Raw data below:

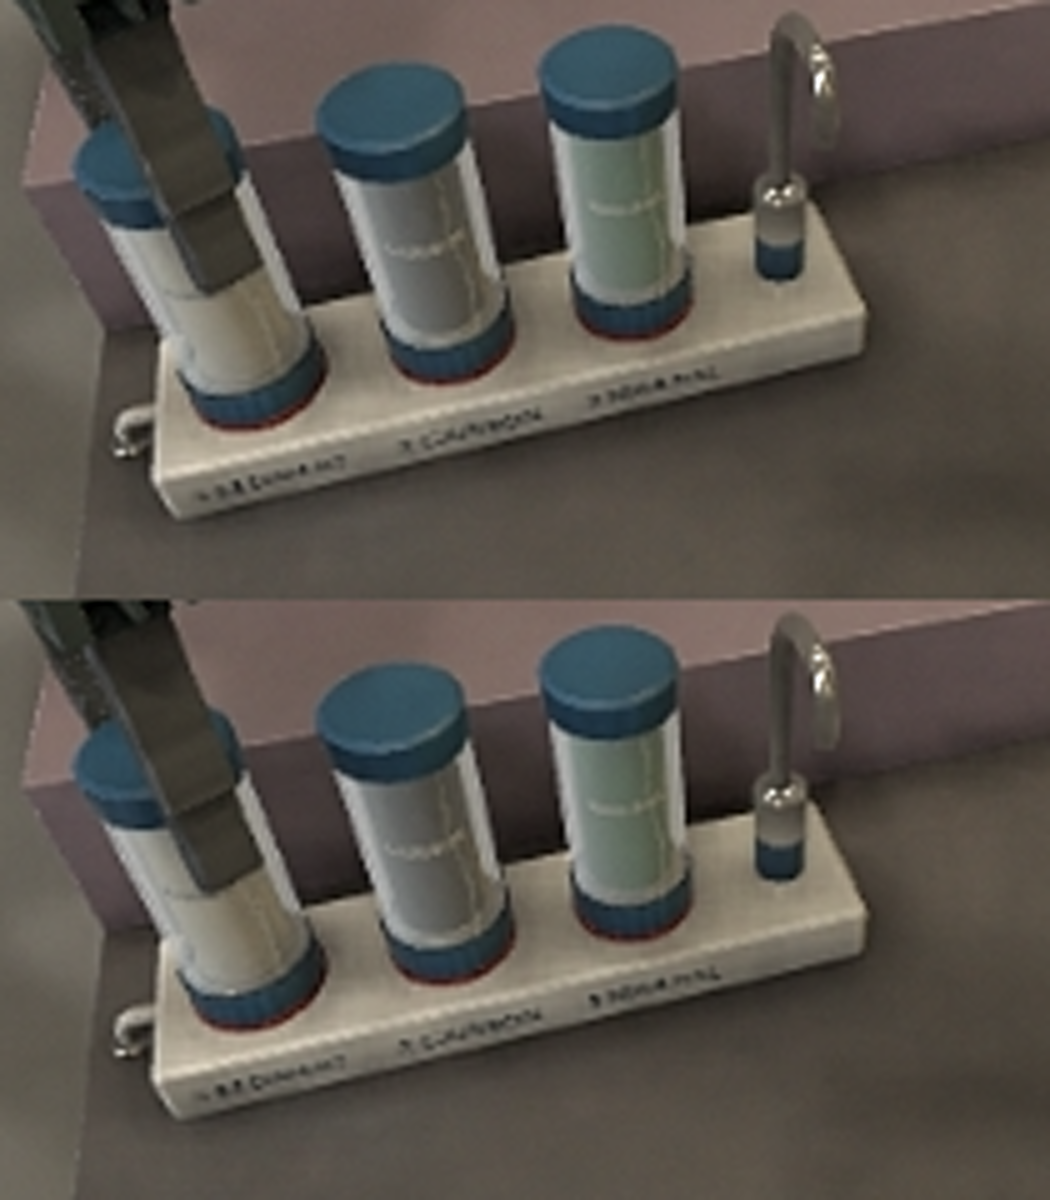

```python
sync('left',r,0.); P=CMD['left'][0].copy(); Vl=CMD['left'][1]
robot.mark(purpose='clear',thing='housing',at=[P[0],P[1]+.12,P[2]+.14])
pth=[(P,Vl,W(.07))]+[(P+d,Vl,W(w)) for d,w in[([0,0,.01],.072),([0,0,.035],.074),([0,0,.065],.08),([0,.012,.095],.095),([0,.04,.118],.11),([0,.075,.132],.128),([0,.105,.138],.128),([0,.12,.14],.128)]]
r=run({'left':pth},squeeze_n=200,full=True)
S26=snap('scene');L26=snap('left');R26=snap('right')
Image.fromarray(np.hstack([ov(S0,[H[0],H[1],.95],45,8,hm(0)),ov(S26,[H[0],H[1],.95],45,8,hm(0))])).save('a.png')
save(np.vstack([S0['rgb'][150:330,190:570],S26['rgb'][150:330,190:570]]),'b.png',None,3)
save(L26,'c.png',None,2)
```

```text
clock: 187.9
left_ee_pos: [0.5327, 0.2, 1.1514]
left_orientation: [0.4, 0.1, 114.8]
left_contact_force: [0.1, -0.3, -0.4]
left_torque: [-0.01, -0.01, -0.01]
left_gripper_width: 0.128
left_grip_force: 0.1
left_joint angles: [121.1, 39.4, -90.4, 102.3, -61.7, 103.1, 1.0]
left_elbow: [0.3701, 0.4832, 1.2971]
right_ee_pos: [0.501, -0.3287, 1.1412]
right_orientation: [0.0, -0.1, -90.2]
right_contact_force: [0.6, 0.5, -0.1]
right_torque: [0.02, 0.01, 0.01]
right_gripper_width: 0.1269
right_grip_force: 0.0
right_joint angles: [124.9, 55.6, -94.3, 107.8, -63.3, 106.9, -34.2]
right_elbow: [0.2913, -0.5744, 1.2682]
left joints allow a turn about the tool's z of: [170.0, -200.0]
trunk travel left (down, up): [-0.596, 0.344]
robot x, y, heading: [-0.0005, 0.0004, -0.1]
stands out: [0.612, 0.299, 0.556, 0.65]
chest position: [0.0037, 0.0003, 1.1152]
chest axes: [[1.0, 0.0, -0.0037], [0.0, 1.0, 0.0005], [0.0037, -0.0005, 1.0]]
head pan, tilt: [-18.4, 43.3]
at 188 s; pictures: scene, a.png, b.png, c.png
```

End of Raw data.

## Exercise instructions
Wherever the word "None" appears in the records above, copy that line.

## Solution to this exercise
save(np.vstack([S0['rgb'][150:330,190:570],S26['rgb'][150:330,190:570]]),'b.png',None,3)
save(L26,'c.png',None,2)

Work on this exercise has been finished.